Oh, Jane--this was such a nostalgic post for me! While I did not grow up on a farm (the closest we ever got was a huge garden and a couple of cows), I grew up in a farming community. I still love the smell of alfalfa after it is is cut, still love the sight of all those huge rolls of alfalfa, still smile when I drive around and see the cotton plants this time of year (they are just starting to grow their little white bolls right now), and I still can remember the smell of the Church corn fields...we would get up EARLY before the sun was up and drive out to pick the corn by hand...bags and bags and bags of it...most of it we didn't keep but some of it my parents were allowed to buy for some really good price and we would take home 5 or 6 brown paper grocery sacks full and then my older brothers and sister and I would sit on the back porch and pull off the husks and EVERY little bit of corn silk (yeah, my mom was picky) so my Mom could blanch and freeze it all.

Ummm...so that was really long, eh? :) The thing I learned most while working was, well, to WORK...put your mind to something and just get it done.

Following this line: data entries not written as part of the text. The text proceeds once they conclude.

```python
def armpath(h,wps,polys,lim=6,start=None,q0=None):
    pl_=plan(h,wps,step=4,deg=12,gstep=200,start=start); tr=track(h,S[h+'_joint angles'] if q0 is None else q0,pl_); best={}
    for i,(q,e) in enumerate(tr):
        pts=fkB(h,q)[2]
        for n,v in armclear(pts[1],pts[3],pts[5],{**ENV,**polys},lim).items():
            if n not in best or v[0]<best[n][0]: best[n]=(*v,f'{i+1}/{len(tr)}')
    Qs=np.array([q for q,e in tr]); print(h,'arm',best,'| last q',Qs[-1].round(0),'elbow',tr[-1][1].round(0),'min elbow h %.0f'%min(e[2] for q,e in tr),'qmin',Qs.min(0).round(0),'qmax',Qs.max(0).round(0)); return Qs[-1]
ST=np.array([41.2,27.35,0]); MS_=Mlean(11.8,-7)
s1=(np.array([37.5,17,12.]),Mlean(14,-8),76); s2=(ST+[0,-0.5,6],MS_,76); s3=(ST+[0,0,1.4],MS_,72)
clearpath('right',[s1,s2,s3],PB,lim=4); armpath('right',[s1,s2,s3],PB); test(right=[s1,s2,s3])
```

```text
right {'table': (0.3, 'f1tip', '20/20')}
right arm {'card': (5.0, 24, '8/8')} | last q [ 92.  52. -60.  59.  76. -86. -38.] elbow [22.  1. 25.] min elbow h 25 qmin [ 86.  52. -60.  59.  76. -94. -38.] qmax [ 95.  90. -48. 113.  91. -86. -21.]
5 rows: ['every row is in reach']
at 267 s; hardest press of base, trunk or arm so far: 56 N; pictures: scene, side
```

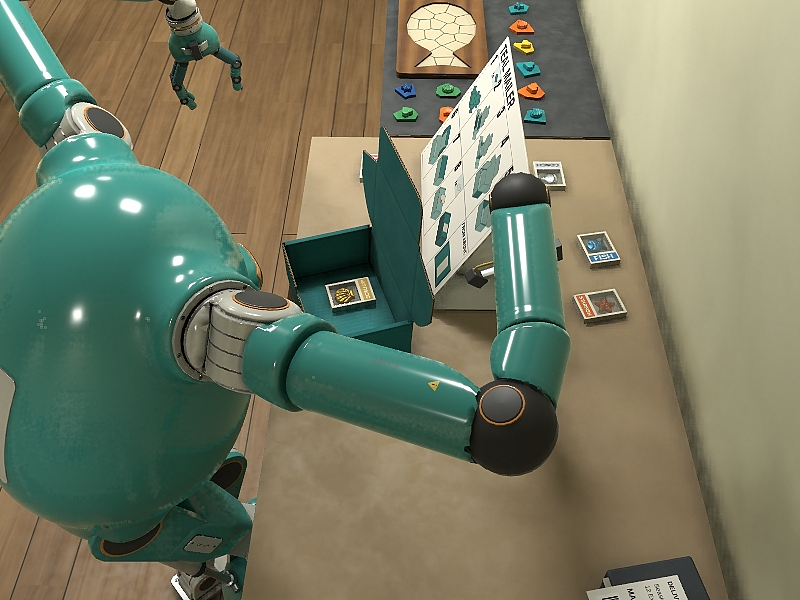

Oh yeah, and I am definitely a chili and cheese on baked potato person but I infinitely prefer my mashed potatoes to a baked potato any day.

Loved this post just like all your others...

Lucy said...

I really, really love potatoes. It pains me that they are treated with such disdain nowadays. Starchy carbs. Bad carbs. High glycemic index. Pfffftooey!

I love a loaded baked potato. If there is a legitimate topping, I'll try it. I think sour cream pulls it all together though.

Amie said...

Excellent post. I love reading your memories. We love potatoes too. I laughed (and understand) about being asked if you want to share...

Thanks for the chive-butter recipe... that sounds like something we would love (and may have tonight)!

Michelle said...

I love to make my own yummy topping. I mix butter, sour cream, grated cheese, minced garlic and bacon bits together. I put it in my KitchenAid mixer with the whip and run it on high to get it good and fluffy. The great part is the leftovers can go in a container in the fridge for later use.

See you in about 6 weeks! Can't wait!

michelle said...

I can't decide which I enjoyed more, your essay or the illustrations!

sheila piper said...

yes potatoes are great. They smell good tast good and the are cheap. As a child I did not have to work in the fields, I guess because my dad had to work so hard when he was small. Maybe I am spoiled but I did do alot as things and did learn to work in the house. Now as an adult and we grow potatoes on our farm in great quantity, I realize how much work is involved.